The choice and chooser of the title is not the London tea merchant who gave his name to a quirky museum in South-East London but thoroughly disapproved of the theatre. Instead, this is Annie Horniman, his daughter, nicknamed ‘Hornibags’, who devoted her energies and her inherited fortune to founding and sponsoring theatres in England and Ireland. One of several dominant and multi-talented women to act as muse to W.B.Yeats, she is probably best known for founding and funding the Abbey Theatre, Dublin. But, arguably, her funding of the Gaiety Theatre, Manchester in the years before and during the First World War was just as influential at the time. She provided not only a venue but a specific home for local playwrights who wanted to write not ‘about Countesses and Duchesses and society existing in imaginations, but about their friends and enemies – about real life.’ No Downton Abbey for her, rather the plays of Harold Brighouse, Stanley Houghton and Allan Monkhouse – known usually as the ‘Manchester School’.

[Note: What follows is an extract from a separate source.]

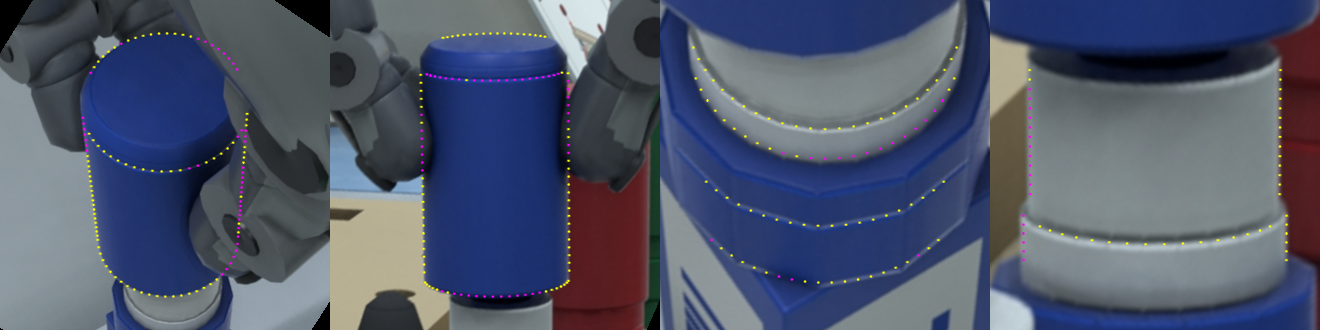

There are four plays of roughly equal length on the programme. While there are some creaky and melodramatic moments, no one of them is without interest, and two are genuinely impressive achievements. It is a rare pleasure to hear the traditional Lancashire accent and dialect forms sustained so well across the evening, and the fact that the same set pretty much does for all is no matter when it is the interchanges and development of character that count. In any case the working class or lower-middle class interiors intended do not need lavish differentiation. Director Anna Marsland keeps things moving nicely and shows real respect for the material, allowing the stories to emerge naturally without any hint of Dickensian caricature or exaggeration. The same can be said of the well-modulated carefully judged performances of the cast as a whole.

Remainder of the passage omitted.